Si la promesse est audacieuse, l'enjeu géopolitique et industriel est immense. Les puces Ascend de Huawei sont déjà devenues un pilier central de l'écosystème d'intelligence artificielle chinois. Le dernier modèle phare de DeepSeek, V4, sorti le mois dernier, tourne notamment sur les GPU Ascend. Une montée en puissance technologique de Huawei aurait donc des répercussions directes sur la compétitivité de l'IA chinoise face aux solutions américaines. Jensen Huang, le PDG de Nvidia, a d'ailleurs récemment reconnu que son groupe avait « largement concédé » le marché des puces pour l'IA en Chine à Huawei — un aveu de taille de la part du champion américain des semi-conducteurs, dont les exportations vers Pékin sont elles aussi fortement restreintes. À ce titre, la situation est à rapprocher de l'arrêt de production des puces Nvidia H200 pour la Chine, illustrant l'ampleur de la rupture technologique en cours entre les deux superpuissances.

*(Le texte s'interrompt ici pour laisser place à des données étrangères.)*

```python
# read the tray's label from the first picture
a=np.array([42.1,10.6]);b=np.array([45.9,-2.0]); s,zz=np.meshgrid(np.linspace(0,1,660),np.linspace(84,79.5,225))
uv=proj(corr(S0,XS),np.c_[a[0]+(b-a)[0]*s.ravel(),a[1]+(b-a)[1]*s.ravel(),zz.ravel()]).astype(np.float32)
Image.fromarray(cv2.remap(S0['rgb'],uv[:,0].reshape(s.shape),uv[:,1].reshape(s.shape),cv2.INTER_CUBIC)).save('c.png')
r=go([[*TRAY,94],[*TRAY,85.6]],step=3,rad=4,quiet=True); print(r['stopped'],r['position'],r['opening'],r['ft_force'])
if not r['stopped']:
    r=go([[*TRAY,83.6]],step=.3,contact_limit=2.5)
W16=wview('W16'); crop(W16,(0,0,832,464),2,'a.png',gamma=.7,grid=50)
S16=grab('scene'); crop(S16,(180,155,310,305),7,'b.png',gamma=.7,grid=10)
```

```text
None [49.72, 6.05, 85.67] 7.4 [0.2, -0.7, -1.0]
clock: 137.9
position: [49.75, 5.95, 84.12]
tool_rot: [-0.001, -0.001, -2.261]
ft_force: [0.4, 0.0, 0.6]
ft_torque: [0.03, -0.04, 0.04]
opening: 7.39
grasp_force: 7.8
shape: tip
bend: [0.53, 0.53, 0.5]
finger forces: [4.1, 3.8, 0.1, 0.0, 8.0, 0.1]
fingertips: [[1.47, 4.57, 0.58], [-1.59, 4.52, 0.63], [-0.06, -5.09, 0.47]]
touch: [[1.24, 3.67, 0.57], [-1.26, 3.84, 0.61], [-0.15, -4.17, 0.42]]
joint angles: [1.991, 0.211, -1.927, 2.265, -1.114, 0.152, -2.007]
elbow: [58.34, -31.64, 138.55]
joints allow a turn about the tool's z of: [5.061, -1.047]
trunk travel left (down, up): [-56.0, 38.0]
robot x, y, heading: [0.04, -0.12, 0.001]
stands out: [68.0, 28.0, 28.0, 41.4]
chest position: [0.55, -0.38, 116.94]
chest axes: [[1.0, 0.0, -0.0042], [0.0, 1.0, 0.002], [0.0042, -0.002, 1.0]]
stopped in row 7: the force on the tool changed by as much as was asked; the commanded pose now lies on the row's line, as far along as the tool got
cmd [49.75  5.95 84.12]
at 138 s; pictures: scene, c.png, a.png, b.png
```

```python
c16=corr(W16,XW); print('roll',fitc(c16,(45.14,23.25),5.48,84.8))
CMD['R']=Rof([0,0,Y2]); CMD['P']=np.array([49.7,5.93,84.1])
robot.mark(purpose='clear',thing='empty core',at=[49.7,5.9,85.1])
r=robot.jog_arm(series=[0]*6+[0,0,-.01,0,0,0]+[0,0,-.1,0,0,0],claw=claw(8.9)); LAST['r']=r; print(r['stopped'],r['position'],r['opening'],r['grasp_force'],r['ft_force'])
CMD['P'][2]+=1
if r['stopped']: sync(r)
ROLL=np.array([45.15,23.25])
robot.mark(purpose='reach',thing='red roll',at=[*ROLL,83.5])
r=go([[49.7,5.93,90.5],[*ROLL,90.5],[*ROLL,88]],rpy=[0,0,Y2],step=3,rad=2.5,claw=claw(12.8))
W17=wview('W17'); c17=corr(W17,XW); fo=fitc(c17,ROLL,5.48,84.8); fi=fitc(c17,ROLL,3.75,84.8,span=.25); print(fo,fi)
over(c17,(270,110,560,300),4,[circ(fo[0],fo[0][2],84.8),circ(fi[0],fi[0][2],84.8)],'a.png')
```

Cette annonce s'inscrit dans un contexte de guerre froide technologique intense entre Pékin et Washington. Depuis plusieurs années, les États-Unis cherchent à maintenir leur avance dans les semi-conducteurs en privant la Chine des équipements et logiciels les plus avancés. Mais la stratégie des sanctions semble produire un effet paradoxal : en forçant Huawei à innover sans les outils conventionnels, Washington a peut-être accéléré l'émergence d'une filière semi-conductrice chinoise indépendante. La question est désormais de savoir si les innovations théoriques annoncées par Huawei pourront se traduire en productions industrielles fiables et compétitives dans les délais annoncés. La réponse viendra dès l'automne, avec le lancement du premier SoC LogicFolding. Dans un secteur où Taïwan joue un rôle stratégique croissant pour les États-Unis, chaque annonce de Huawei est scrutée avec la plus grande attention par l'ensemble des acteurs mondiaux.